I composed that letter on my computer and then mailed it in January of 2005. A few weeks later, the NSA replied that they had accepted my resignation and expressed hope that I would one day decide to return. That looked like denial to me, so I dismissed it and threw away the letter. Then I cut completely all personal ties to the Bahá'ís in the Fort Worth area. Despite this, I stayed silent about my defection from the Bahá'í Faith until October 19, 2007, when I posted my first blog entry attacking it. What you are reading now is an updated and expanded version of it.
I have joined the Unitarian Universalist Association (UUA) and found its principles to be far more enlightened than those of the Haifan Bahá'ís. And better still, they truly LIVE those principles too!
1st Principle: The inherent worth and dignity of every person;
2nd Principle: Justice, equity and compassion in human relations;
3rd Principle: Acceptance of one another and encouragement to spiritual growth in our congregations;
4th Principle: A free and responsible search for truth and meaning;
5th Principle: The right of conscience and the use of the democratic process within our congregations and in society at large;
6th Principle: The goal of world community with peace, liberty, and justice for all;
7th Principle: Respect for the interdependent web of all existence of which we are a part.

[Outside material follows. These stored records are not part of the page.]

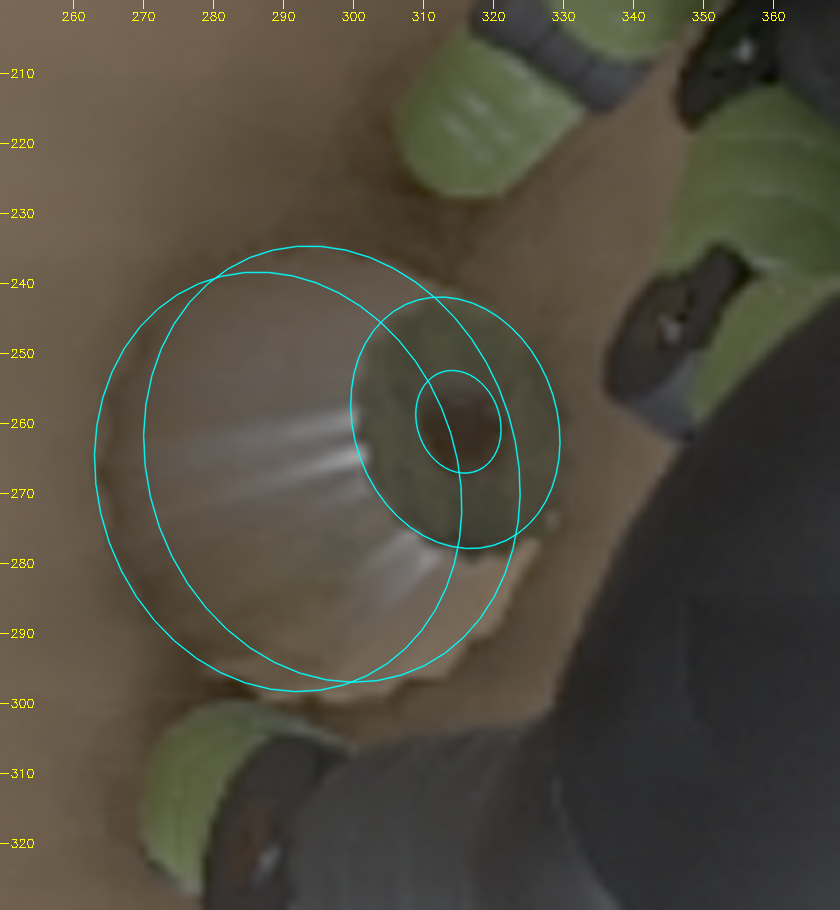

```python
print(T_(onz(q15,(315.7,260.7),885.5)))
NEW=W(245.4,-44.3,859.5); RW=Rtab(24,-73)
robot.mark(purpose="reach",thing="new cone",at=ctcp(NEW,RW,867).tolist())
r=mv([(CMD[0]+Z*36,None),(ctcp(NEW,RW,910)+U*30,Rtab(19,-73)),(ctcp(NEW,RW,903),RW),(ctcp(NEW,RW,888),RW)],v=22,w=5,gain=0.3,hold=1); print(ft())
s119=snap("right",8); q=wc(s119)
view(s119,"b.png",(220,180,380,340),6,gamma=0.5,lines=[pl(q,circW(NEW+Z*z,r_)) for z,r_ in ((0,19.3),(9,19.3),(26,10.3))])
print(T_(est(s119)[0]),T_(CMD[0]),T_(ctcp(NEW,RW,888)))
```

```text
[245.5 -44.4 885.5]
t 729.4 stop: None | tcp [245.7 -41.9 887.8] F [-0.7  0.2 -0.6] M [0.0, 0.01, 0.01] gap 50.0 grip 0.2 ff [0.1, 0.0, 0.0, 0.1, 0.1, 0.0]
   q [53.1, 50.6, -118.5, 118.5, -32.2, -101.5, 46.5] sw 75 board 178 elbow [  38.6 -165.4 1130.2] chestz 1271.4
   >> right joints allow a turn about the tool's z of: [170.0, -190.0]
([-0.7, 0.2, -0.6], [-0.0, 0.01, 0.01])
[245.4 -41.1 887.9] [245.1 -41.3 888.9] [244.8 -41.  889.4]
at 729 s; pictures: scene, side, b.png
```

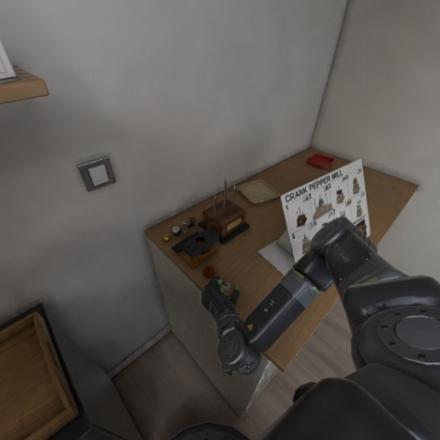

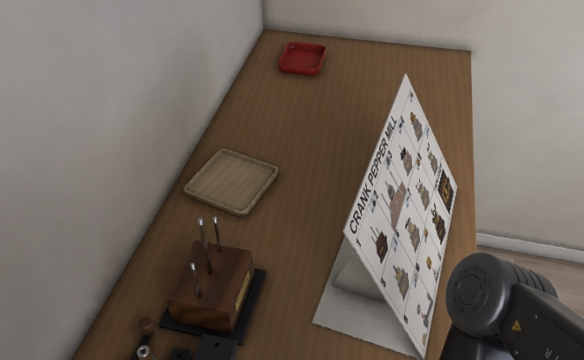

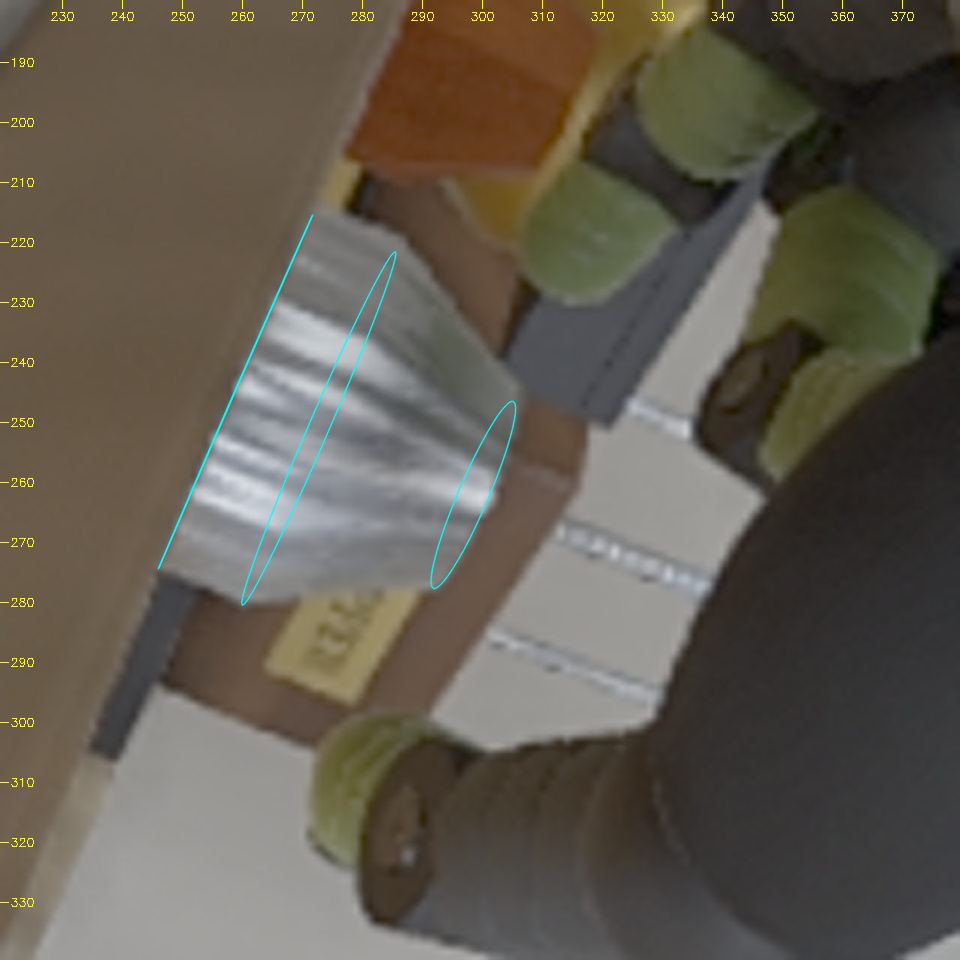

I have every reason to believe that, unless the version of the Bahá'í Faith led by the Universal House of Justice goes down to extinction in the next century or two, it will become as dangerous as any other religion has ever been. It is not dangerous now only because there are so few of them. The Bahá'í Faith, which was founded in the 19th Century, looks exactly like what one would expect if one took the most liberal Western political and social concepts of that Century and grafted them onto the Babi terrorist teachings.
Despite my rejection of most Bahá'í teachings, I later supported my friend Eric Stetson's effort to establish a new Unitarian Bahá'í (UB) community, blending the originally Western Bahá'í and Unitarian Universalist ideas. It may be the only way to save the Bahá'í Faith itself from continuing to degenerate into a destructive cult. If the UBs do not succeed, the Bahá'í Faith itself must be destroyed instead!